Pouvons-nous dire que c’est vous, l’initiateur du Wôyô-jazz?

Je peux dire Oui. Une personne peut avoir une idée et une autre personne peut avoir la même idée quelque part. Dans cet environnement, je dis Oui. Mais, peut-être que quelqu’un d’autre l’a imaginé aussi quelque part . Le wôyô existait depuis longtemps. Moi, je cultive une valeur humaine que j’appelle la gratitude. Parce que c’est le Wôyô qui m’a fait quand j’ai quitté les bancs. Il m’a permis d’être ici aujourd’hui et m’a fait voyager. Le tambour est ma voix. Et c’est ce qui m’a permis aujourd’hui de me confirmer, de l’assumer. Et dans ma reconnaissance, je me dis qu’il faut que je porte ce flambeau en tant que gardien de la tradition. Mais le Zouglou sort du Wôyô. Le Wôyô, c’est vraiment le laboratoire dans lequel est sorti presque tous les grands Zouglouphiles que vous pouvez connaître aujourd’hui.

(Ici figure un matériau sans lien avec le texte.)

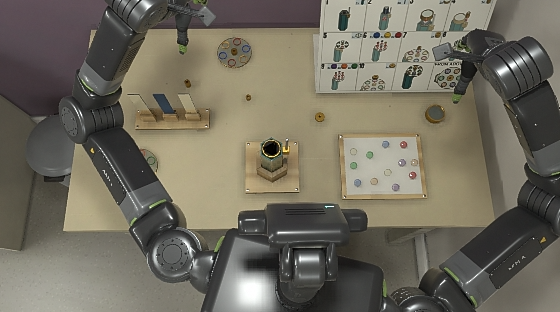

Quelles sont vos ambitions avec le Wôyô-jazz et pourquoi l’avez-vous créé ?

Le Wôyô-jazz se dresse comme un canal pour véhiculer des valeurs surtout humaines.

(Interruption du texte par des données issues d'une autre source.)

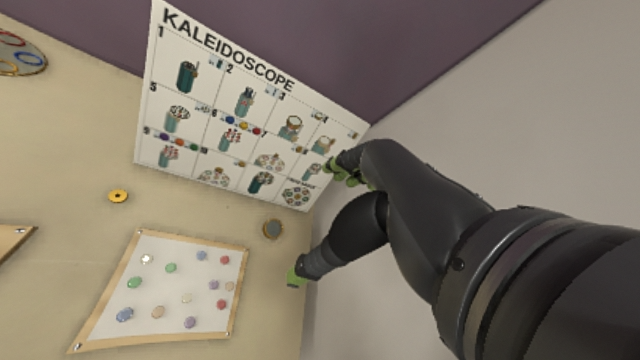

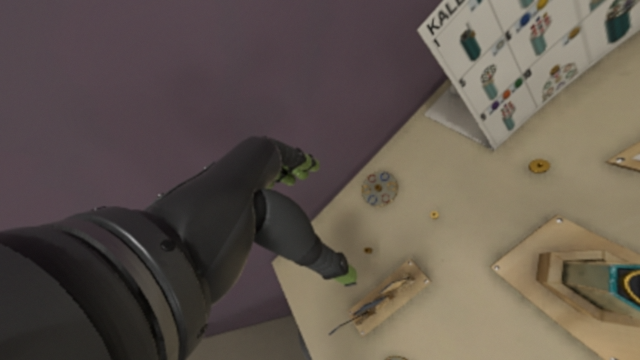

Et quelles sont ces valeurs humaines ?

Je dirai d’abord la gratitude. Parce qu’il y a un sérieux problème. On n’a pas l’art vraiment d’entretenir nos sources, nos valeurs passées. Parce qu’on a toujours envie de refaire. Chacun vient et fait pour lui. Alors que la vie doit être un maillon qui continue. C’est pour cela qu’on parle d’éternité. S’il faut toujours faire table rase, et que chacun vienne avec sa vision, on ne retiendra rien. Et moi, je me dis que le Wôyô-jazz véhicule surtout la gratitude. Cette valeur-là que je considère comme un maillon d’harmonie, de rassemblement, de continuité et de liaison avec notre passé.

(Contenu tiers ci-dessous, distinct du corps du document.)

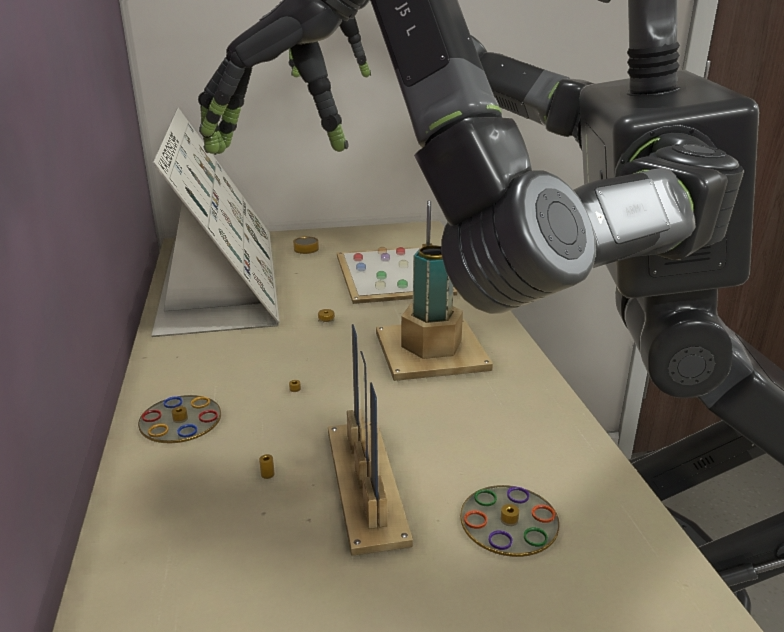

Vous étiez récemment en tournée musicale dans les différents quartiers d’Abidjan. Quelle a été la réaction des spectateurs ?

Les gens ont apprécié. L’être humain a toujours cette tendance de reconnaître la valeur, l’originalité. Comme je dis, il fallait rester dans le laboratoire, bien peaufiner le produit et ensuite faire appel à vous hommes de médias, pour que ça puisse décoller et faire le tour du monde pour toucher presque toute l’humanité.

Quel est votre message?

Il faut vraiment que le Wôyô-jazz fasse le tour du monde et qu’il soit classé parmi les musiques reconnues comme le Jazz-rock, Jazz-funk, … Surtout qu’il puisse apporter l’élévation des consciences de l’humanité.